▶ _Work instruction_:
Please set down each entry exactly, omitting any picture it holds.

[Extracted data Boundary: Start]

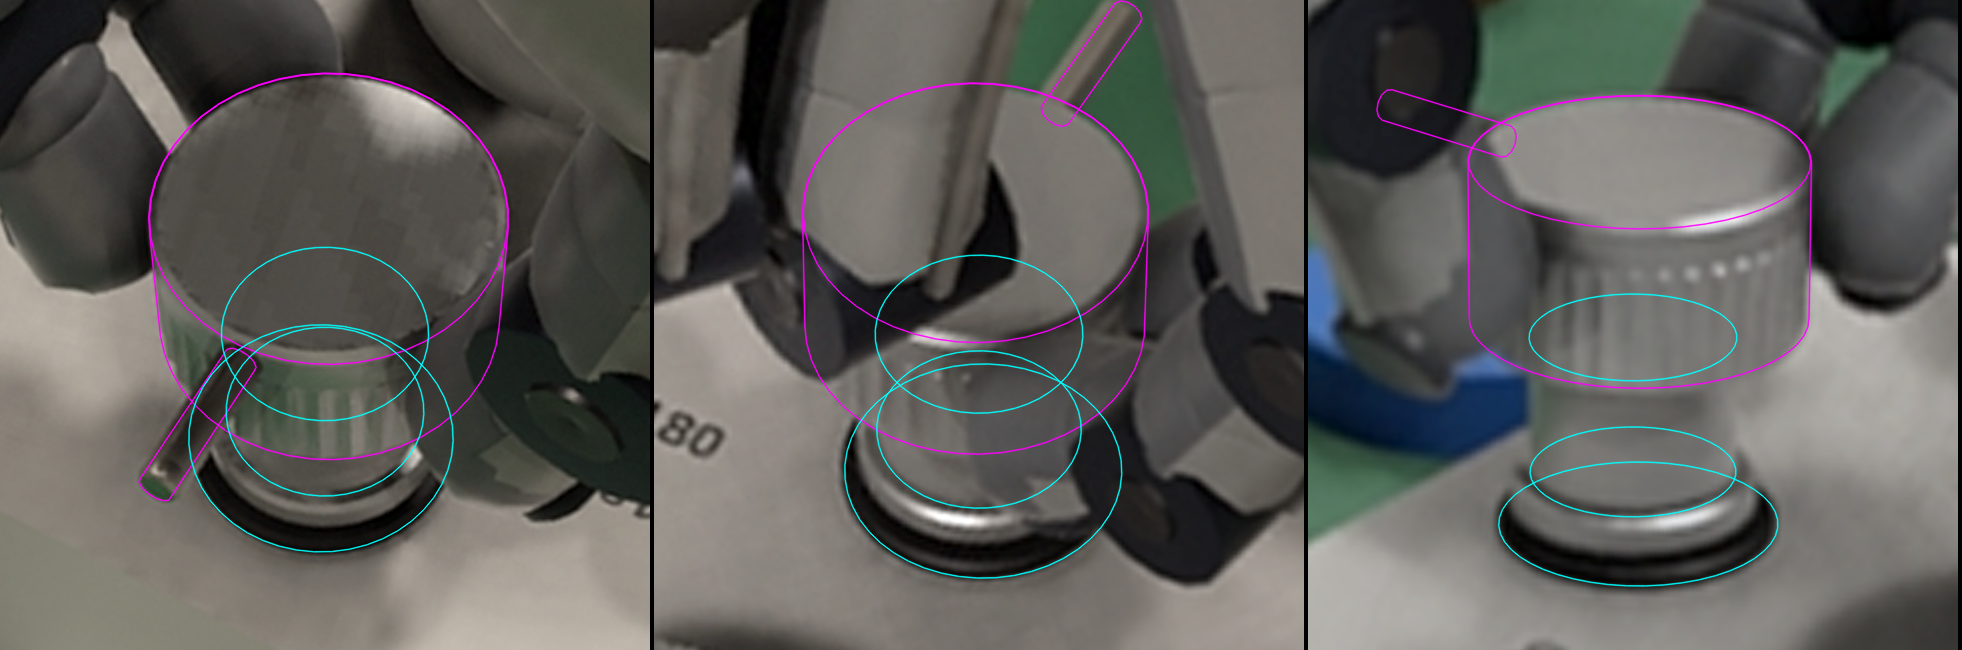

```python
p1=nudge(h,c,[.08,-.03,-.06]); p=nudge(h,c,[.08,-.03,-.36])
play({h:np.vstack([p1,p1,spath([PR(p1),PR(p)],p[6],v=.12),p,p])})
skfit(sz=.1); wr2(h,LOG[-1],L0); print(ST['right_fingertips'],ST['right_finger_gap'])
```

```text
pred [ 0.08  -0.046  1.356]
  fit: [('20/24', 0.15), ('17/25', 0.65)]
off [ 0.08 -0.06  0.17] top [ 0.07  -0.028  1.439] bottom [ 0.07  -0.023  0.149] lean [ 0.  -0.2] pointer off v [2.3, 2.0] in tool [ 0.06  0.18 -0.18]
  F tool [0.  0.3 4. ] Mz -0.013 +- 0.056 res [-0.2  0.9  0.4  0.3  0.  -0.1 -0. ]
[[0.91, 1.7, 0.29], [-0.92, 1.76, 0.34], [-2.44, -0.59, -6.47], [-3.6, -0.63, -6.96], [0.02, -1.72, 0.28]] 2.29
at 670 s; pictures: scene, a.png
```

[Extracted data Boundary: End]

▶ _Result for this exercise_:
```python
p1=nudge(h,c,[.08,-.03,-.06]); p=nudge(h,c,[.08,-.03,-.36])
play({h:np.vstack([p1,p1,spath([PR(p1),PR(p)],p[6],v=.12),p,p])})
skfit(sz=.1); wr2(h,LOG[-1],L0); print(ST['right_fingertips'],ST['right_finger_gap'])
```

```text
pred [ 0.08  -0.046  1.356]
  fit: [('20/24', 0.15), ('17/25', 0.65)]
off [ 0.08 -0.06  0.17] top [ 0.07  -0.028  1.439] bottom [ 0.07  -0.023  0.149] lean [ 0.  -0.2] pointer off v [2.3, 2.0] in tool [ 0.06  0.18 -0.18]
  F tool [0.  0.3 4. ] Mz -0.013 +- 0.056 res [-0.2  0.9  0.4  0.3  0.  -0.1 -0. ]
[[0.91, 1.7, 0.29], [-0.92, 1.76, 0.34], [-2.44, -0.59, -6.47], [-3.6, -0.63, -6.96], [0.02, -1.72, 0.28]] 2.29
at 670 s; pictures: scene, a.png
```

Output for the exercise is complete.